Let’s cipher on this for a second or two.

It’s a modern day fact of life here in the USA that nearly all U.S. companies have an “employment-at-will” doctrine. That means employees can be fired or laid off at any time for any reason or, no reason at all, without notice. We have no job security. And, employers are not legally required to provide severance pay, either, unless you are fortunate enough to be a member of a union. (1.)

Many “white collar” workers live in fear of losing their jobs. So they eat lunch at their desk, work late, don’t take vacation or time off.

In my mind, that’s not much different than the “good old Dark Ages”. (Well, maybe a little.)

It’s not like that in more enlightened places… like Sweden.

For instance, not only do people have guaranteed time off and vacations, they actually take the time and vacations. Further, the government is experimenting with cutting the work week to 30hrs, down from the usual 40hrs. And get this - EMPLOYEE PAY IS NOT CUT!

How can that be!!!? 
That is such a sin! It’s downright Un-American, too.

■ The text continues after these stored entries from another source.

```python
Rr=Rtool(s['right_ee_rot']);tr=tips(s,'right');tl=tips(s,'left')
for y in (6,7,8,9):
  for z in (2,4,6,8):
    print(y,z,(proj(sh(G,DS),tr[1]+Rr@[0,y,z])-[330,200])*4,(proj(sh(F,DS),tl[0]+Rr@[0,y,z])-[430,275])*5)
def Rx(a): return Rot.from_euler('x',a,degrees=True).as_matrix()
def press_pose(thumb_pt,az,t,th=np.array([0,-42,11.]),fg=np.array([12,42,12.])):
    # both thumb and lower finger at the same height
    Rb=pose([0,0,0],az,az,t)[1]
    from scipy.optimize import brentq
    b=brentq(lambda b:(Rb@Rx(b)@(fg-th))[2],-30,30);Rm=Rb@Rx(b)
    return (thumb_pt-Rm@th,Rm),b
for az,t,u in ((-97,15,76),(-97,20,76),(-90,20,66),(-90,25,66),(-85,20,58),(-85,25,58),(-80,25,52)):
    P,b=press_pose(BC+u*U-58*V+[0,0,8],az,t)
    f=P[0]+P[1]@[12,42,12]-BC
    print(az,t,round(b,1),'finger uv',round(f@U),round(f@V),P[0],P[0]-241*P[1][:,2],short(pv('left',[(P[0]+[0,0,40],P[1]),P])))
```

So what happened? Productivity has gone up.
Yep, up. People are happier, more efficient and patients are treated better.

 Oh, My!

 Statutory requirements for paid vacations and paid holidays in 21 rich countries.
Note: the USA is "0". Please see reference 3. below.
From a recent New York Times article (2):

“Since we work fewer hours, we are constantly figuring out ways to do more with our time,” Ms. Brath said.

Sitting inside their airy office, Brath’s employees checked off the ways. “We don’t send unnecessary emails or tie ourselves up in meetings,” said Thommy Ottinger, a pay-per-click specialist. “If you have only six hours to work, you don’t waste your time or other people’s time.”

“It’s kind of a life changer,” he said, adding that the environment inspired fierce staff loyalty.

At Gothenburg’s Sahlgrenska University Hospital, one of the biggest in Europe, officials have tried a similar approach to counter burnout and high absenteeism.

Last year, the orthopedics unit switched 89 nurses and doctors to a six-hour day. It hired 15 new staff members to make up for the lost time and extend operating room hours. At 1 million kroner (about $123,000) a month, the experiment was expensive, said Anders Hyltander, the executive director. But since then, almost no one calls in sick, and nurses and doctors have been more efficient.

“I had reached a point where I could only work at 80 percent capacity,” said Gabrielle Tikman, a surgical nurse. “Now it’s easier to rest and I have time at home to sit and really talk with my children. I’ve got my power back.”

Ms. Tikman and her son Rasmus. With the six-hour day, she says, “Now it’s easier to rest and I have time at home to sit and really talk with my children.”

The unit is performing 20 percent more operations, generating additional business from treatments like hip replacements that would have gone to other hospitals. Surgery waiting times were cut to weeks from months, allowing patients to return to work faster and reducing sick leave elsewhere in the economy, Mr. Hyltander said.

“For years, we’ve been told that an eight-hour workday is optimal,” he said. “But I think we should let ourselves challenge that view and say, ‘Yes that’s the way it is now, but if you want to increase productivity, be open to new ideas.’”

The hospital was inspired by a nearby Toyota vehicle service center, which moved to a six-hour day 13 years ago to address employee stress and customer complaints about long waiting times. The new system keeps the garages open longer and reels in new business.

“What we can see today is that employees are at the very least doing the same amount in the six-hour workday, often more than they did in the eight-hour day,” said Martin Banck, the service center’s director. “It’s heavy work — drilling, building engine blocks — but they have stamina, and we have more profit and customers because cars get fixed faster.”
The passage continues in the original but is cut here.